Ozzy: At that point, the people would have starved to death. Sugar, molasses, flour, vanilla all go a long, long way. An oven can get a frying pan and lid buried in hot ashes. Ovens are easy to make. Clay and water, hand build it. two chambers, side by side or upper and lower. fire goes in the lower one and smoke out a chimney. The upper would have a door to hold the heat. A lot of people in the world still bake like that. niio
Pine Hollow Farms’ comment about walking the tracks to pick up coal sparked a memory told by my mother and her siblings (there were 7) and the coal trains that came up thru Illinois on the way to the steel mills. The 2 oldest were boys. Coal trains were always long and when pulling even a slight grade were down to not much more and a brisk walk. The kids would take a team and wagon and wait in the brush while one would watch the track for a train. If it was long they knew it would be a slow one and just waited. When it had nearly passed the boys would run up and climb onto the last few cars and start tossing coal off onto the ground as fast as they could. The brakeman or men in the caboose never even came out to holler at them since they knew it was bad and glad to just have a job themselves. When the train started to pick up speed the boys knew it was time to get off which they did, Meanwhile moms’ oldest sister would drive the team up along the track until they came upon the coal. The younger kids got out and tossed the coal into the wagon until they caught up to the boys. My mom and her sisters wanted to climb on and toss coal but were forbidden by her father. Tossing Coal was a lot easier than lifing it up over the side of a wagon and they knew it’ This was hard coal (anthracite) headed for the steel mills and not only burned hotter but longer than soft coal (bituminous). So when they used it in the stove or heater they had to be careful not to fill either too full as it could literally burn thru cast iron plate if they had.

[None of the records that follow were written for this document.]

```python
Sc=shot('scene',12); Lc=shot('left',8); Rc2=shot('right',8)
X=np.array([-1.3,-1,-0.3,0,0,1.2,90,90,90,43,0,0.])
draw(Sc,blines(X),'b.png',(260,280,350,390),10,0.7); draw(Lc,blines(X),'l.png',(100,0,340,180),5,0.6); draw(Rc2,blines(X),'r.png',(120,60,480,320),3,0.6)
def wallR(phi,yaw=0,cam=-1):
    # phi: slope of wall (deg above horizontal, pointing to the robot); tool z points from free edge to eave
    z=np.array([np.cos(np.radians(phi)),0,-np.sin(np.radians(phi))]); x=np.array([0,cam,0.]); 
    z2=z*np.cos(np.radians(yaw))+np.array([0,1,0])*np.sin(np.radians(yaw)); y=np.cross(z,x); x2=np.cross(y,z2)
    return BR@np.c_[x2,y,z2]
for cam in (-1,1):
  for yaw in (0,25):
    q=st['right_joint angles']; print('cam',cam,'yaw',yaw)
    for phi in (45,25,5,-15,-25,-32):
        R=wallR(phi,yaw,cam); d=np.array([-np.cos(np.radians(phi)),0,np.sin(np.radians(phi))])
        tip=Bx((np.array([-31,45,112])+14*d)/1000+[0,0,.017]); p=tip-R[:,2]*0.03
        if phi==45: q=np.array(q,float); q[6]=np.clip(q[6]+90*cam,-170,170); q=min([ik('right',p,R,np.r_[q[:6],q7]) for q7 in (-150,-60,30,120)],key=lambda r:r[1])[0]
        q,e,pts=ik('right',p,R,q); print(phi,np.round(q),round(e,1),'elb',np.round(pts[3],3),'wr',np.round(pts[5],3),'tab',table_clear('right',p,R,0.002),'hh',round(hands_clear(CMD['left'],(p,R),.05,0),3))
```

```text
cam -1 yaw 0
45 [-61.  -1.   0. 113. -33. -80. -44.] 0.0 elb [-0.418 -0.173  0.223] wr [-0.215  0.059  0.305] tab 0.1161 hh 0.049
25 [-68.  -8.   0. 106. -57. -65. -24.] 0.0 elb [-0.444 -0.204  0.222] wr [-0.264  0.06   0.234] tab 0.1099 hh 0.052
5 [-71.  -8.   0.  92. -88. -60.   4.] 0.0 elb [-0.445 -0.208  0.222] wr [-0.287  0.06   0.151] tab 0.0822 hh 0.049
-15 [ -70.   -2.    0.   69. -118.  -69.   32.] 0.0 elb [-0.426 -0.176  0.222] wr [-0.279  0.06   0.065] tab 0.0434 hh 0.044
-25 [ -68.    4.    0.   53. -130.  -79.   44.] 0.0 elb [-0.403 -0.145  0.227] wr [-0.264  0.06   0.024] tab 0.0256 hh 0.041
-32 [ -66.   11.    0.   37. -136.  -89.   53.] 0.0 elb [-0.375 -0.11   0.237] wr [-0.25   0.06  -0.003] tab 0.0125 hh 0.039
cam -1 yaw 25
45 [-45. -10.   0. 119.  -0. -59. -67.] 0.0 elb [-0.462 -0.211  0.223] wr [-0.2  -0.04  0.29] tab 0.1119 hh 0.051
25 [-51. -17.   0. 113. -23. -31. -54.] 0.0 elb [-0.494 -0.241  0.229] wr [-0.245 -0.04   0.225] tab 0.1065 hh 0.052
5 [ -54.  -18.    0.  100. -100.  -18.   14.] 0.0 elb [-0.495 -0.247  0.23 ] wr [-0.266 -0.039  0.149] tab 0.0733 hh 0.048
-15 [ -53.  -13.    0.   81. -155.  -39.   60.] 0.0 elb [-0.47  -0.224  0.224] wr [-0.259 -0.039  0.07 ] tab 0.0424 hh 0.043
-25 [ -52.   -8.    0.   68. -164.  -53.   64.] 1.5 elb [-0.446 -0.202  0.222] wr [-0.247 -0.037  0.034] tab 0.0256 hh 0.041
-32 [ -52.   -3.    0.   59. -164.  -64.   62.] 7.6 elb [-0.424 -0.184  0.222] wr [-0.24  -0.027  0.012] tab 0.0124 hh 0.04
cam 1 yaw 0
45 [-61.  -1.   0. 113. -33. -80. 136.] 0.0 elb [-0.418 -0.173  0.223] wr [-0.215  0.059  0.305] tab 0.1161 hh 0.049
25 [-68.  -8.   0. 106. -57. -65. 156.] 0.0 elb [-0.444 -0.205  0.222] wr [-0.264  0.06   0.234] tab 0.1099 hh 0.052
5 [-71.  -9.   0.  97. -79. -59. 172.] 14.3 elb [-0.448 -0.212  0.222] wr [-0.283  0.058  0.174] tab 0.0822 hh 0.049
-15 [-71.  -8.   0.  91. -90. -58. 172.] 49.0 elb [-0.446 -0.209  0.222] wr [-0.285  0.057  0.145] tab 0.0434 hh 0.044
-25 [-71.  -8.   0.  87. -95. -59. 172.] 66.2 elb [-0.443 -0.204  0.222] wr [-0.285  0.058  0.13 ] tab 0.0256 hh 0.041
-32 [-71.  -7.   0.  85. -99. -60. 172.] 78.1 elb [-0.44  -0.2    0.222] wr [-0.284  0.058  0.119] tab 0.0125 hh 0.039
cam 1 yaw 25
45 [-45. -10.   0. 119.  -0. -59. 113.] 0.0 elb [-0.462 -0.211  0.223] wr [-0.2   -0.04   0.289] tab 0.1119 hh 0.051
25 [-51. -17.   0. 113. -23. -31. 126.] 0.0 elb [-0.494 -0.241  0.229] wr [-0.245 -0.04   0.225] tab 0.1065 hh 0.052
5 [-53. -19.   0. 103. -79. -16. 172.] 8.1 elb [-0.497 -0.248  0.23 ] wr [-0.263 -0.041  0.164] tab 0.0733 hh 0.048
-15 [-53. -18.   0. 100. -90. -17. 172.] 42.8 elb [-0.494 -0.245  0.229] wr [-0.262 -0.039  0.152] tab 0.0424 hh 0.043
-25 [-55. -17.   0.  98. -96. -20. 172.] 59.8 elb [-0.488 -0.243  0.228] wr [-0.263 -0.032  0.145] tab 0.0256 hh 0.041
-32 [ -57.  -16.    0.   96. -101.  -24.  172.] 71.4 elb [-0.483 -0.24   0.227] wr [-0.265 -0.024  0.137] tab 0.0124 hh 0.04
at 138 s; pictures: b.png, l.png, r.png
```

Back in 2011 I was out of town for a funeral. I stopped at a RR crossing to check out what looked to be a disused line. There’s still coal scattered among the ballast on that track! Just from what I saw, I imagine someone could fill a bucket with a few minutes’ walk.
Recipe skipped mixing the liquid with the flour, sugar and oats.
That’s a LOT of sugar, which makes me skeptical for a depression recipe. The only difference between it and a 1950s/60s recipe is the lack of eggs.